Shamans and Development Experts

Robert Wright writes in his fascinating book, The Evolution of God:

There is in the world today a great and mysterious force that shapes the fortunes of millions of people…There are people who claim to have special insights into this force…Most of them have often been wrong about the future, and many of them have been wrong most of the time. In fact, it’s not clear their advice is worth anything at all…Nonetheless, {they} have a profitable line of work... Why? Because whenever people sense the presence of a puzzling and momentous force, they want to believe there is a way to comprehend it. If you can convince them that you’re the key to comprehension, you can reach great stature.

 Wright is not  talking about religion, but about stockbrokers and the stock market. Wright correctly points out that much research demonstrates that stockbrokers do NO better than you and me at beating the stock market. Yet we pay stockbrokers.

Wright then discusses shamans in hunter-gatherer societies, which meet a similar demand – somebody who claims to be able to influence the vast uncertainties of hunting failures, weather, and disease, which makes hunter-gatherers feel better. To Wright, stockbrokers meet the same religious need as shamans.

 With both shamans and stockbrokers, it helps a lot that we humans are really bad at distinguishing pure randomness from real accomplishment (as this blog is fond of pointing out).
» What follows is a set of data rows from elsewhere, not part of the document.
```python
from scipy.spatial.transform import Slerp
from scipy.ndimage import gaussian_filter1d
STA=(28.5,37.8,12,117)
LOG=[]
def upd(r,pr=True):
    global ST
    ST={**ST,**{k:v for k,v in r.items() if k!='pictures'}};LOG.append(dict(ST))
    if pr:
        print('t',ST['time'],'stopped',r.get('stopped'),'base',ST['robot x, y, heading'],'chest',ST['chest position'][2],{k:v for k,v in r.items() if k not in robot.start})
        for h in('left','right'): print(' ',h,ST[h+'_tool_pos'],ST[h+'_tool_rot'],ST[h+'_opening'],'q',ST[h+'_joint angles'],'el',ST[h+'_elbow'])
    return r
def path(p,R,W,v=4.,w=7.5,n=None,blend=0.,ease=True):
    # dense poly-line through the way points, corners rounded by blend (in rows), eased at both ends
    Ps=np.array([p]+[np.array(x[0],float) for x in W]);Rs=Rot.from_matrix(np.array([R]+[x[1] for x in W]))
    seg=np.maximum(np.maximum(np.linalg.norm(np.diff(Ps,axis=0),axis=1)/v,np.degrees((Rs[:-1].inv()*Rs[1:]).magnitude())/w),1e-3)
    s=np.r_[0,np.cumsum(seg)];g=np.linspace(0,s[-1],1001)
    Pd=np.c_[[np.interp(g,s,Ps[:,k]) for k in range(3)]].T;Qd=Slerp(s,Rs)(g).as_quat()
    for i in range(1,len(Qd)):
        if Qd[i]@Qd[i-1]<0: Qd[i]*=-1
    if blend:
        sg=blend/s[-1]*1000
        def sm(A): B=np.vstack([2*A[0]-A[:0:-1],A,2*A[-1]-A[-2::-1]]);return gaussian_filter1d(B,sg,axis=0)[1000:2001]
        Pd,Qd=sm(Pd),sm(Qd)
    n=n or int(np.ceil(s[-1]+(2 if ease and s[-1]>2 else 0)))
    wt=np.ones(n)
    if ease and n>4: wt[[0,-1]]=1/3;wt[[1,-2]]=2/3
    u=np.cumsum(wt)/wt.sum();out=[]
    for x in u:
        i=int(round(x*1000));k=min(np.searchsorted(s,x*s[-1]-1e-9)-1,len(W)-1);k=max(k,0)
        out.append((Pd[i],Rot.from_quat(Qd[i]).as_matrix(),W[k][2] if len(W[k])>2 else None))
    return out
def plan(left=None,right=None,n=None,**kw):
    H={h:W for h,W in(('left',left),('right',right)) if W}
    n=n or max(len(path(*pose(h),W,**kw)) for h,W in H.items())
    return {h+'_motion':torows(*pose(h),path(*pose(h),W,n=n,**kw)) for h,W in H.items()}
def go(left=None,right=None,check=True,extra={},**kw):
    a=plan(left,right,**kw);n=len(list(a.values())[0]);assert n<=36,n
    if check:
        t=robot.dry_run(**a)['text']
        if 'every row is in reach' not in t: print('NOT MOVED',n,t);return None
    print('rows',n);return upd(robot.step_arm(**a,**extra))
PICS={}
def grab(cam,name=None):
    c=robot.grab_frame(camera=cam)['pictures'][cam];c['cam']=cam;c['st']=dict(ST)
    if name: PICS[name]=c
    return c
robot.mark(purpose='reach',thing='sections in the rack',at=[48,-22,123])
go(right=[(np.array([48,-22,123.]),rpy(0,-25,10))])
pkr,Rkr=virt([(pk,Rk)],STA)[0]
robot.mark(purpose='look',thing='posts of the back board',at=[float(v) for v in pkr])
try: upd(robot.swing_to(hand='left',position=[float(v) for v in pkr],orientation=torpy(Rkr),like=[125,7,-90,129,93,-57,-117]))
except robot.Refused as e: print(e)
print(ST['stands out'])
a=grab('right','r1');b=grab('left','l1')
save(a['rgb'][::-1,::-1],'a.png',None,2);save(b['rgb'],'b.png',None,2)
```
 There is always one shaman/stockbroker who is performing above average due to sheer luck. We refuse to accept that it’s pure luck and we are drawn to this shaman/stockbroker. Then he (it’s usually a he) reverts to average. Again, we refuse to believe this is random, we say that he has now lost his touch and we switch to following the new above-average champion. So our general faith in the power of shamans/stockbrokers remains intact.

Some of you have guessed where I am going with this. Development experts are a lot like stockbrokers. To get specific, development experts offer the hope that their expertise will raise a country’s growth rate, despite the lack of ANY clear empirical evidence that they know how to raise a country’s growth rate.

 Few can accept the current consensus of the empirical growth and development literature -- that we know something about what works in the long run for development (institutions, human capital, etc.) but virtually nothing about how to raise growth in the short to medium run. As Abhijit Banerjee puts it:

it is not clear that the best way to get growth is to do growth policy of any form. Perhaps making growth happen is ultimately beyond our control. Maybe all that happens is that something goes right for once (privatized agriculture raises incomes in rural China) and then that sparks growth somewhere else in the economy, and so on. Perhaps we will never learn where it will start or what will make it continue. (In new book edited by Jessica Cohen and I, “What works in development: thinking big and thinking small”)

 Yet the demand for development experts is as intense as ever. For example, the World Bank spent $4 million on an expert-laden Growth Commission to raise growth, issuing a report in 2008, with this finding:

It is hard to know how the economy will respond to a policy, and the right answer in the present moment may not apply in the future.

Despite the possibly limited utility of this breakthrough,  the World Bank Growth Commission is now being emulated elsewhere.  The UK Department for International Development just spent £37 million on assembling academic experts into a new International Growth Centre (IGC) that will promote “sustainable growth in developing countries by providing demand-led policy advice based on frontier research.”

Relentless demand for growth experts despite lack of evidence for growth expertise may have a faith-based component, just like the demand for shamans and stockbrokers.

 Maybe I shouldn’t spend so much time mocking the “growth experts” who claim to know something they don’t (especially the day after being named one of the Top 100 Global Thinkers for being a “growth expert”).  Maybe I should just accept that people are going to keep listening to shamans on growth and development, and maybe shamans could even play a useful role. How to make sure that those shamans at the very least, do no harm, and maybe even recommend sensible things?

 First, select the shamans on academic merit. Second, such quality academics should stick to their guns that nobody should waste time on experts directing growth from the top based on expert knowledge that does not exist. Such a top-down expert approach would actually do harm in unintentionally strengthening authoritarian and excessively statist approaches. The development shamans could still perform inspirational religious rituals as long as they don't actually affect anything.  Third, there are still plenty of useful things that academics can say about more specialized areas, such as health, financial regulation, macroeconomic management, education, clean water, and agriculture.

Indeed, the DFID International Growth Centre assembled a jaw-dropping list of stellar academic economists, fulfilling requirement (1). On (2) and (3), what seems to be going on at IGC is “bait and switch.” A few at the top spuriously promise the ability to raise growth, while the quality academics just get on with applying their specialized knowledge to specialized problems. At least there are good economists saying good things at the bottom.

Let’s hope that the power is shifting from the development shamans, who should be reassuring but powerless, to useful economists with useful knowledge.